176 entry daha
  • apollo 11, başkan kennedy’nin 60’ların başında nasa’nın önüne koyduğu “astronotların ay’a ayak bastıktan sonra sağ salim dünyaya dönmesi” hedefini gerçekleştirmeyi başarmıştı. ay’a dikilen amerikan bayrağıyla ilan edilen bu ultra-militarist zafer, abd’yi soğuk savaş döneminin psikolojik galibi haline getirdi; emperyalist egemenliğini pekiştirdi. artık dünyanın her yerinde, ay’a bakan herkes “süper güç” amerika’yı görüyordu. “güneşin asla batmadığı” britanya imparatorluğu’nun pabucu dama atılmıştı. ay’ın fethi, o sırada devam eden vietnam savaşı’nı kaygıyla izleyen üçüncü dünyanın bağımsızlık mücadelesinde büyük bir demoralizasyon kaynağı oldu. çünkü, günümüzde dünya yörüngesindeki binlerce uydunun denetiminde yaşanan ultra kapitalist küreselleşme sürecinin de bütün açıklığıyla gösterdiği gibi, aslında fethedilen dünyaydı.
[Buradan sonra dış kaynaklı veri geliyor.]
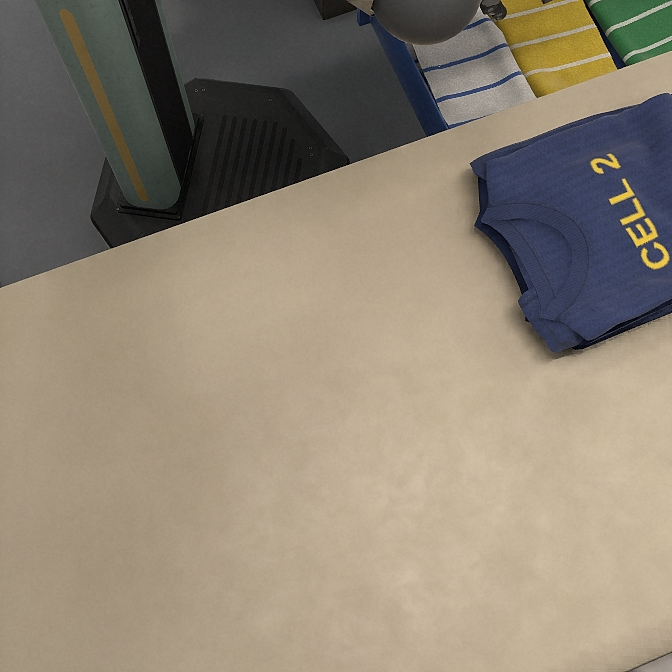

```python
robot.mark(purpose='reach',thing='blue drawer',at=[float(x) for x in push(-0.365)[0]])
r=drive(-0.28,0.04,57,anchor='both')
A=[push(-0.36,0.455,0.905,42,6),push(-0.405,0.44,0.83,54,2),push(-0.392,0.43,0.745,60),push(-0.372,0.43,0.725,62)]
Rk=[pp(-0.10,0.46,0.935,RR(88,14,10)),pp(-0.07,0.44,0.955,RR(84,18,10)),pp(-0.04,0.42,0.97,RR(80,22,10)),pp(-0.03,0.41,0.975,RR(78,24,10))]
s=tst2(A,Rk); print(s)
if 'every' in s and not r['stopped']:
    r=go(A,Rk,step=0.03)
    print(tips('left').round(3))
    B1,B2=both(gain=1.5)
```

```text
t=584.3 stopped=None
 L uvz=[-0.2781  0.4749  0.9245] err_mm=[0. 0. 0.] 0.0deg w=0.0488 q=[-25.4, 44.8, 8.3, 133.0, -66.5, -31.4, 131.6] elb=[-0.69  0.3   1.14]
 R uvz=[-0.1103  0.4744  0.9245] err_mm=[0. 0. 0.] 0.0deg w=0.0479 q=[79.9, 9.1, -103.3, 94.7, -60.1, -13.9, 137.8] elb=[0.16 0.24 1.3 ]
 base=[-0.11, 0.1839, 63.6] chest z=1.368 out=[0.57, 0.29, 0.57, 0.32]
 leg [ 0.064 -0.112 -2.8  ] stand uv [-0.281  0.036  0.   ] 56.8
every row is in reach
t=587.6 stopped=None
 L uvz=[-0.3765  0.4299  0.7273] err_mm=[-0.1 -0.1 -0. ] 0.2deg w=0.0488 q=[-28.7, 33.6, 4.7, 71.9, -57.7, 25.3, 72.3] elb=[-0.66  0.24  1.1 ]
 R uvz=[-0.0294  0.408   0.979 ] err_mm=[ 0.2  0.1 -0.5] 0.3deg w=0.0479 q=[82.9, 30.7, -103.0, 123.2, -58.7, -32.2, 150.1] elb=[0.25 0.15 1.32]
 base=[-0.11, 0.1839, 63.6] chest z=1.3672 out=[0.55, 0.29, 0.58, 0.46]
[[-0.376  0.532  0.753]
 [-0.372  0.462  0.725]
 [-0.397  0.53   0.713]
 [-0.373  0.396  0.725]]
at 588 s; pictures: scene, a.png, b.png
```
    armstrong “benim için küçük, insanlık için büyük bir adım atıyorum” demişti. david bowie’nin derdi tam da bu “insanlık” kavramıylaydı. major tom’un acı hikâyesi, ötekine karşı üstünlük kurmak adına her şeyi yapmaya hazır olan insanlık idealine kapkara bir gölge düşürmüştü. bowie, nasa’yı histerik alkışlara boğan batılı propaganda makinesini aşıp emperyal kâbusu görünür kıldı. kennedy ve armstrong’un tersine, bowie “dünyaya dönmemek” üstüne bir kurgu yapmıştı. bu, damardan varoluşçu bir restti. major tom ‘yer kontrol’ ile son bağlantısında şunları söyledi: “100 bin mili geçmeme rağmen / çok sakin hissediyorum / ve bence uzay gemim nereye gideceğini biliyor / karıma söyle onu çok seviyorum / (o bilir!)” sonra yeryüzüyle bağlantısını keserek kendini sonsuz boşluğa bıraktı. dünyadan bakınca bir tür intihar gibi görünen uzay sarhoşluğunun içinde insan olmanın anlamını aramaya koyuldu. şarkının finali tüyler ürperticiydi: “burada teneke kutumda yüzüyor muyum / ay’ın çok üstünde / dünya gezegeni mavi / ve yapabileceğim hiçbir şey yok.”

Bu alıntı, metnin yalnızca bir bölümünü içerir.